Brassy Blondes (Part II)

Photos courtesy of Google images

Joan Blondell.

Last time we reviewed two wonderful brassy blondes, Jean Harlow and Carole Lombard, each of which had their careers cut short due to early, tragic deaths. This week, our focus is on two gals who happily had much fuller lives, Joan Blondell and Ginger Rogers.
If you’re a fan of the Busby Berkeley “Gold Diggers” movies, you know Joan Blondell as the blonde with the big smile, blue eyes and the heart of gold. Usually playing the role as the leading lady’s best friend, she was cast as streetwise and sexy—the wisecracking dame who was a sucker for love.
Joan was born into show business. Her father was a vaudeville comic and Joan was on the stage from the time she was three-years-old. She traveled the circuit with her parents and joined up with a stock company when she was 17.
She was in several Broadway shows and was starring with James Cagney in “Penny Arcade” when she was signed by Warner Brothers to reprise her role in the movie version, “Sinners’ Holiday” (1930). Cagney and Blondell were given the leads and the film was a success. The two went on to make several more pictures together including “Public Enemy,” the film that made Cagney a major star. Throughout their long careers, Cagney and Blondell would remain fast friends.
Joan never quite rose to that same star level that Cagney enjoyed during her time at Warner’s, generally relegated to playing second leads in the gangster and musical pictures of the ‘30s. She was teamed with singing star Dick Powell in ten musicals alone. I guess they hit it off off-screen as well because the two were married during that time.
By 1939, Joan had left Warner Brothers to become an independent actress and, although her workload slowed considerably, she was able to find a wider variety of screen roles in straight comedy and drama. Three of her better roles were in “Topper Returns,” “Cry Havoc” and “A Tree Grows in Brooklyn.” In 1951, Joan received an Academy Award® nomination for “The Blue Veil,” co-starring with Jane Wyman. Her work in “The Cincinnati Kid” (1965) opposite longtime pal from the Warner days, Edward G. Robinson, was one of her best latter day parts.

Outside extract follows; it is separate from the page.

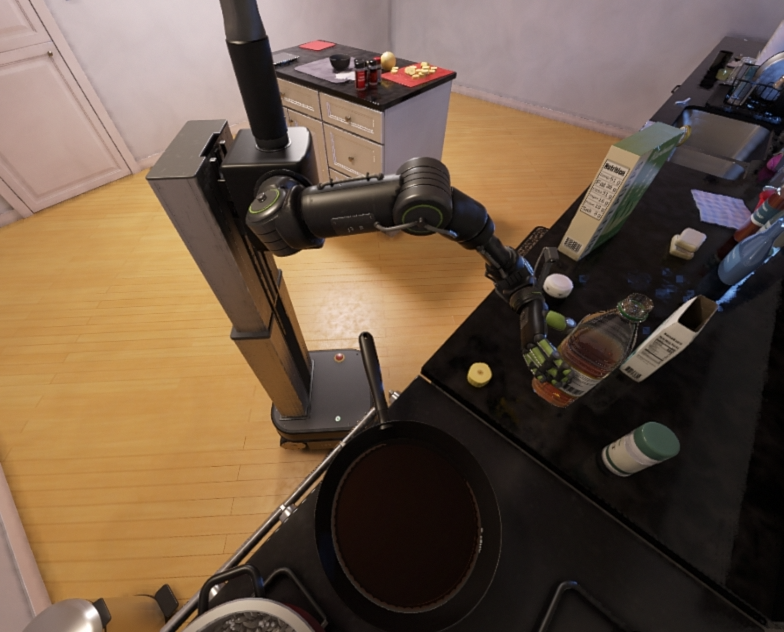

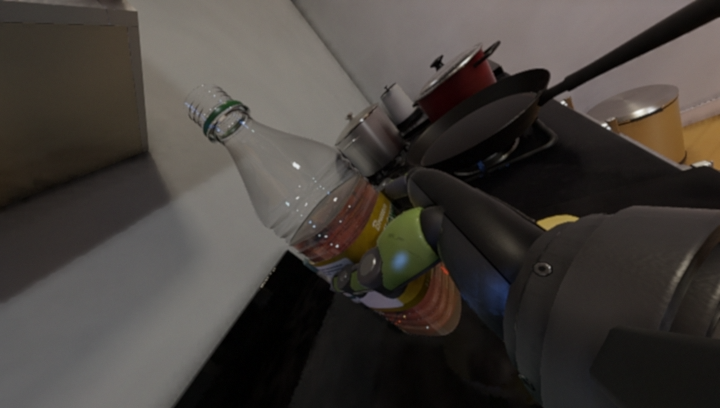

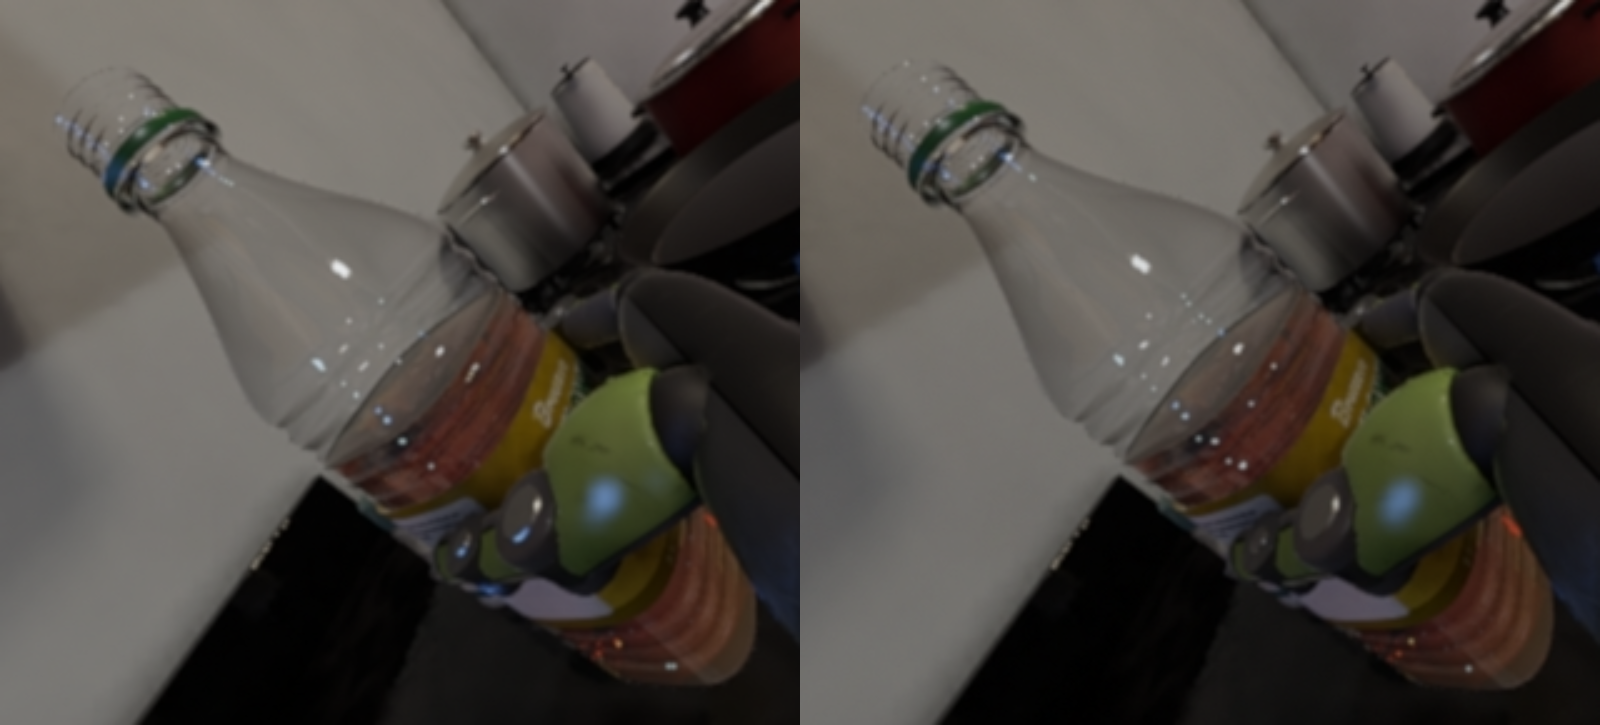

Photos courtesy of Google images

Ginger Rogers.

She had tremendous success on the stage, including a musical version of “A Tree Grows in Brooklyn,” and did quite a lot of television work throughout the ‘50s, ‘60s and ‘70s. She was twice nominated for an Emmy for her role as ‘Lottie’ in the TV sitcom “Here Come the Brides.” Whether it was comedy or drama, large part or small, Joan Blondell was a hard-working gal who took whatever role was offered and made it her own. She was a one-of-a-kind and indeed a show business “trooper.” Joan Blondell died in 1979.
It’s impossible not to think Ginger Rogers when you think Fred Astaire. The two were the most famous dance partners in all of movie history—maybe of all history, period. Astaire and Rogers indeed go together like bread and butter, ham and eggs or Proctor and Gamble. But Ginger all by herself is pretty terrific and one of the true Brassy Blondes of the movies.
Born Virginia Katherine McMath in Independence, Missouri on July 16, 1911 to a hard-driving stage mother known as Lelee. It was Lelee who pushed her daughter into show business and guided her career for much of her life. Ginger won a Charleston dance contest in 1925 (age 14) and a 4-week contract on the Interstate circuit. She was in various vaudeville acts until she was 17, with her mother by her side to guide her. By the late ‘20s, she acquired an agent and she did several short films. She went to New York where she appeared on Broadway. Her first film was in 1929 in “A Night in a Dormitory” (1930).
Her breakout picture was “Gold Diggers of 1933.” Movie audiences loved her blonde beauty, brassy personality and her cute voice, and wanted more. Her solo of the tune “We’re in the Money,” sung partly in pig Latin, was a huge hit. She starred with Dick Powell in “Twenty Million Sweethearts” but once she was teamed with Fred Astaire in 1933, magic happened and her stardom skyrocketed. Astaire and Rogers proved to be one of the best movie couples ever to hit the silver screen, making a total of 10 musicals together, all but one (“The Barkleys of Broadway” for MGM in 1949) for RKO.
Ginger also appeared in some wonderful comedies on her own, such as “Bachelor Mother,” “Roxie Hart,” “5th Avenue Girl,” “The Major and the Minor” and “Monkey Business.” Once Ginger left RKO, she made several dramatic pictures but it was 1940’s “Kitty Foyle” (1940) that won her an Oscar for her portrayal. She continued to work in pictures, and on the stage, for decades until retiring in 1991. In 1995, Ginger died of natural causes in Rancho Mirage, California. She was 83.
Ginger Rogers, Joan Blondell, Carole Lombard and Jean Harlow. Those brassy, blonde and beautiful babes of the ‘30s. Bless them all.